Dual inhibition of angiogenesis by Peucedanum praeruptorum Dunn root extract in endothelial and gefitinib-resistant lung cancer cells.

Peucedanum praeruptorum Dunn (PP) root, traditionally used in Korea to alleviate respiratory symptoms, has been reported to exhibit anticancer effects. In this study, we investigated the effects of an ethanolic extract of PP root (EPP) on tumor angiogenesis. The anti-angiogenic activity of EPP was evaluated in both endothelial and cancer cells. Our results showed that EPP significantly inhibited the proliferation, migration, tube formation, and permeability of human umbilical vein endothelial cells (HUVECs), indicating that EPP suppresses the angiogenic capacity of HUVECs. EPP also reduced VEGFR2 phosphorylation and the activation of its downstream targets, AKT and ERK. Conditioned medium (CM) from gefitinib-resistant PC9 (PC9/GR) cells promoted HUVEC migration, tube formation, and angiogenic factor expression compared with CM from parental PC9 cells, demonstrating the strong pro-angiogenic properties of PC9/GR cells.

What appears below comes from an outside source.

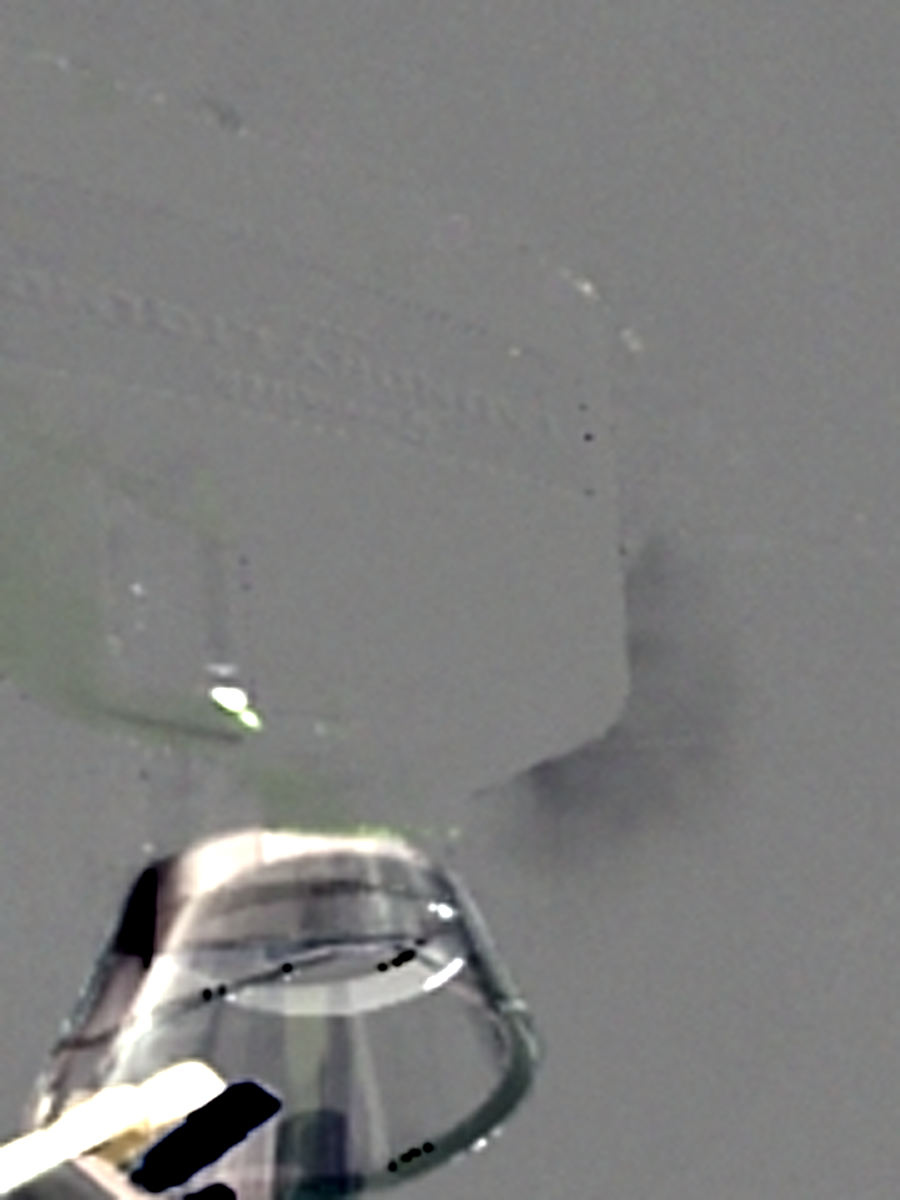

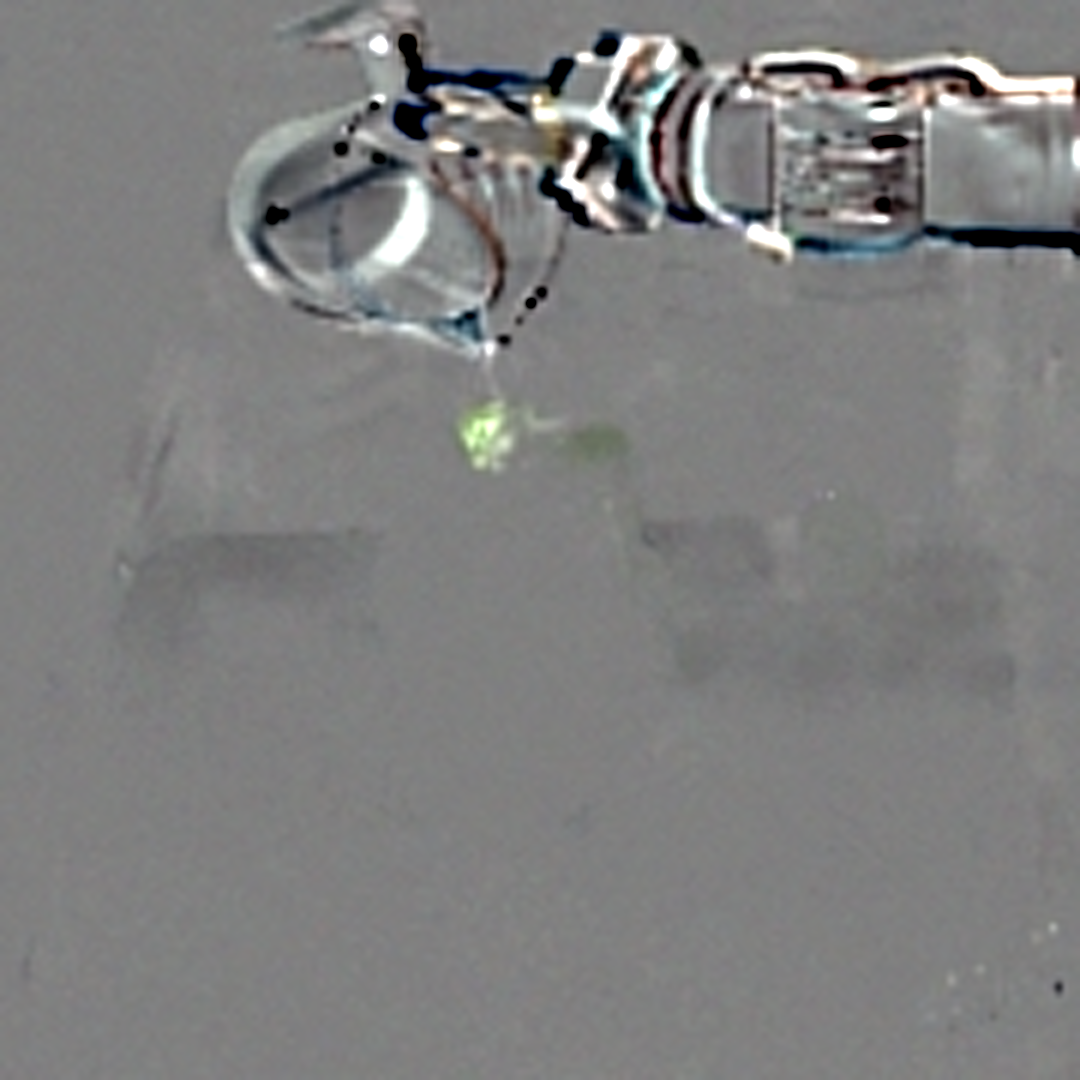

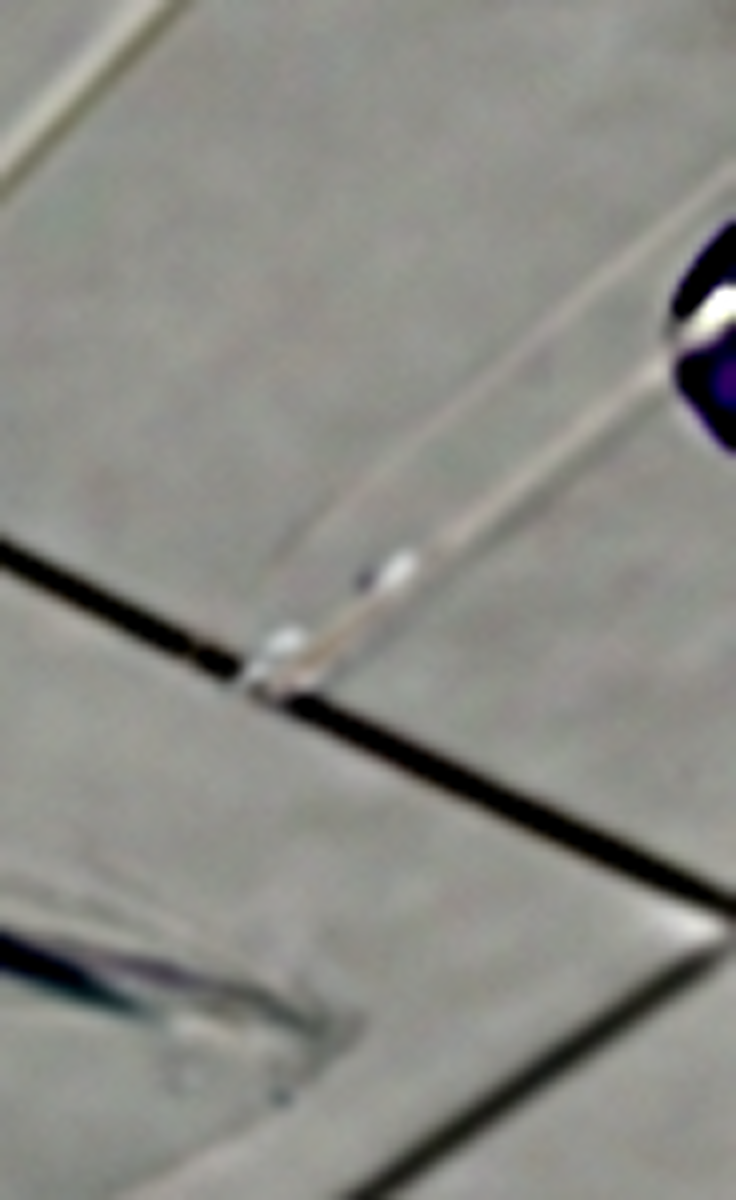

Notably, CM from PC9/GR cells treated with EPP (EPP CM) markedly suppressed these pro-angiogenic effects. EPP selectively downregulated angiopoietin-1 (ANG-1) in PC9/GR cells, and supplementation with recombinant human ANG-1 to EPP CM restored HUVEC migration. Praeruptorin A (PA) and praeruptorin B (PB), constituents of EPP, exhibited comparable anti-angiogenic activities in both HUVECs and PC9/GR cells and were predicted to bind the VEGFR2 kinase domain. Taken together, these findings suggest that EPP inhibits angiogenesis through dual mechanisms: direct inactivation of VEGFR2 in endothelial cells and attenuation of the pro-angiogenic potential of PC9/GR cells via ANG-1 downregulation. This study highlights the therapeutic potential of EPP as a natural anti-angiogenic agent.